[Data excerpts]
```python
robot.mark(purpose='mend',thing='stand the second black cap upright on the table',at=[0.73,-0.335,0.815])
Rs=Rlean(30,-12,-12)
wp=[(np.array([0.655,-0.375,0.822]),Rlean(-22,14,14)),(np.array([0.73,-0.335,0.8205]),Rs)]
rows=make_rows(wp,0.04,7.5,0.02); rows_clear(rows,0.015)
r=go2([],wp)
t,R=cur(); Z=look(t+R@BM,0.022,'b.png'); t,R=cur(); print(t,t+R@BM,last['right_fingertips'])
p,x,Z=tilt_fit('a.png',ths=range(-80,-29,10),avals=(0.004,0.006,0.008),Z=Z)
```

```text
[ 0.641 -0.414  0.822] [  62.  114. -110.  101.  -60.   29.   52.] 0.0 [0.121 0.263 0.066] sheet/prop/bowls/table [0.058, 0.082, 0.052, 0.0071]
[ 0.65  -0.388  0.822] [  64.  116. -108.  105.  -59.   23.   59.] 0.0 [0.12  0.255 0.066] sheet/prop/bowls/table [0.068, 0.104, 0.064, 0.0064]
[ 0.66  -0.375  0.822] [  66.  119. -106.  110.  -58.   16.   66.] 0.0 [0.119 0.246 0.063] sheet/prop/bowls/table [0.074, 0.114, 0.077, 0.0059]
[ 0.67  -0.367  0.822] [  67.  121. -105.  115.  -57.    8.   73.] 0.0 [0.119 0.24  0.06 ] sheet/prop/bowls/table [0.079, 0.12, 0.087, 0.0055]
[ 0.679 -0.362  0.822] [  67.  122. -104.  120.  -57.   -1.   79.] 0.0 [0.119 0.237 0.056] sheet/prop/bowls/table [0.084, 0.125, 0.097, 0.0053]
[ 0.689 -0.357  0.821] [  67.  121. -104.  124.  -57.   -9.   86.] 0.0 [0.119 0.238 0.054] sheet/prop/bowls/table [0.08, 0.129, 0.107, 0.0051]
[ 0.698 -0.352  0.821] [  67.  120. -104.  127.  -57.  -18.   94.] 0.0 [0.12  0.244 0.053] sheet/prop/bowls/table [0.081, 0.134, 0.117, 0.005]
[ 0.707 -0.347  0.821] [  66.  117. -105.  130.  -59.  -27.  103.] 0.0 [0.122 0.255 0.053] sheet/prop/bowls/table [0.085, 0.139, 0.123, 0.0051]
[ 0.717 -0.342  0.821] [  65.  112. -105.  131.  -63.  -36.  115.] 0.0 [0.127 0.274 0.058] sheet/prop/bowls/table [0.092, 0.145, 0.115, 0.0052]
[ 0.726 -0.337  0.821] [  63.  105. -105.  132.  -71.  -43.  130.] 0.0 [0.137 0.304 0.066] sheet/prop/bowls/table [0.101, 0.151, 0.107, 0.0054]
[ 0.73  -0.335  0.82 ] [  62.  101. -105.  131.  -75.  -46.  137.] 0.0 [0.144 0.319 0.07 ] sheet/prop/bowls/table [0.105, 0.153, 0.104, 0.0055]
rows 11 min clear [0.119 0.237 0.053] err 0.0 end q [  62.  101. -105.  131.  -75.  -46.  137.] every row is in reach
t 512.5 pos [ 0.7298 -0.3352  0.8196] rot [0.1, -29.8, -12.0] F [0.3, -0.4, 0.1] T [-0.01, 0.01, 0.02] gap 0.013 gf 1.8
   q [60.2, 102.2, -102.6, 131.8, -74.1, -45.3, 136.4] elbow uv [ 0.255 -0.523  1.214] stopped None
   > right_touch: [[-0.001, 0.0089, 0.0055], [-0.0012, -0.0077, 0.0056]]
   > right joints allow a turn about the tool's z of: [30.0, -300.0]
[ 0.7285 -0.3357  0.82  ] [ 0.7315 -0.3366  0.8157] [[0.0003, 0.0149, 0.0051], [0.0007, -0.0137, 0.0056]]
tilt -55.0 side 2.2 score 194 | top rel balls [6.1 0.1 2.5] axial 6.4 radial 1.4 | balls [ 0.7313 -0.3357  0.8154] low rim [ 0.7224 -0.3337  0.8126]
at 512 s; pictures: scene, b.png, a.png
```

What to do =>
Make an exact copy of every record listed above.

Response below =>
```python
robot.mark(purpose='mend',thing='stand the second black cap upright on the table',at=[0.73,-0.335,0.815])
Rs=Rlean(30,-12,-12)
wp=[(np.array([0.655,-0.375,0.822]),Rlean(-22,14,14)),(np.array([0.73,-0.335,0.8205]),Rs)]
rows=make_rows(wp,0.04,7.5,0.02); rows_clear(rows,0.015)
r=go2([],wp)
t,R=cur(); Z=look(t+R@BM,0.022,'b.png'); t,R=cur(); print(t,t+R@BM,last['right_fingertips'])
p,x,Z=tilt_fit('a.png',ths=range(-80,-29,10),avals=(0.004,0.006,0.008),Z=Z)
```

```text
[ 0.641 -0.414  0.822] [  62.  114. -110.  101.  -60.   29.   52.] 0.0 [0.121 0.263 0.066] sheet/prop/bowls/table [0.058, 0.082, 0.052, 0.0071]
[ 0.65  -0.388  0.822] [  64.  116. -108.  105.  -59.   23.   59.] 0.0 [0.12  0.255 0.066] sheet/prop/bowls/table [0.068, 0.104, 0.064, 0.0064]
[ 0.66  -0.375  0.822] [  66.  119. -106.  110.  -58.   16.   66.] 0.0 [0.119 0.246 0.063] sheet/prop/bowls/table [0.074, 0.114, 0.077, 0.0059]
[ 0.67  -0.367  0.822] [  67.  121. -105.  115.  -57.    8.   73.] 0.0 [0.119 0.24  0.06 ] sheet/prop/bowls/table [0.079, 0.12, 0.087, 0.0055]
[ 0.679 -0.362  0.822] [  67.  122. -104.  120.  -57.   -1.   79.] 0.0 [0.119 0.237 0.056] sheet/prop/bowls/table [0.084, 0.125, 0.097, 0.0053]
[ 0.689 -0.357  0.821] [  67.  121. -104.  124.  -57.   -9.   86.] 0.0 [0.119 0.238 0.054] sheet/prop/bowls/table [0.08, 0.129, 0.107, 0.0051]
[ 0.698 -0.352  0.821] [  67.  120. -104.  127.  -57.  -18.   94.] 0.0 [0.12  0.244 0.053] sheet/prop/bowls/table [0.081, 0.134, 0.117, 0.005]
[ 0.707 -0.347  0.821] [  66.  117. -105.  130.  -59.  -27.  103.] 0.0 [0.122 0.255 0.053] sheet/prop/bowls/table [0.085, 0.139, 0.123, 0.0051]
[ 0.717 -0.342  0.821] [  65.  112. -105.  131.  -63.  -36.  115.] 0.0 [0.127 0.274 0.058] sheet/prop/bowls/table [0.092, 0.145, 0.115, 0.0052]
[ 0.726 -0.337  0.821] [  63.  105. -105.  132.  -71.  -43.  130.] 0.0 [0.137 0.304 0.066] sheet/prop/bowls/table [0.101, 0.151, 0.107, 0.0054]
[ 0.73  -0.335  0.82 ] [  62.  101. -105.  131.  -75.  -46.  137.] 0.0 [0.144 0.319 0.07 ] sheet/prop/bowls/table [0.105, 0.153, 0.104, 0.0055]
rows 11 min clear [0.119 0.237 0.053] err 0.0 end q [  62.  101. -105.  131.  -75.  -46.  137.] every row is in reach
t 512.5 pos [ 0.7298 -0.3352  0.8196] rot [0.1, -29.8, -12.0] F [0.3, -0.4, 0.1] T [-0.01, 0.01, 0.02] gap 0.013 gf 1.8
   q [60.2, 102.2, -102.6, 131.8, -74.1, -45.3, 136.4] elbow uv [ 0.255 -0.523  1.214] stopped None
   > right_touch: [[-0.001, 0.0089, 0.0055], [-0.0012, -0.0077, 0.0056]]
   > right joints allow a turn about the tool's z of: [30.0, -300.0]
[ 0.7285 -0.3357  0.82  ] [ 0.7315 -0.3366  0.8157] [[0.0003, 0.0149, 0.0051], [0.0007, -0.0137, 0.0056]]
tilt -55.0 side 2.2 score 194 | top rel balls [6.1 0.1 2.5] axial 6.4 radial 1.4 | balls [ 0.7313 -0.3357  0.8154] low rim [ 0.7224 -0.3337  0.8126]
at 512 s; pictures: scene, b.png, a.png
```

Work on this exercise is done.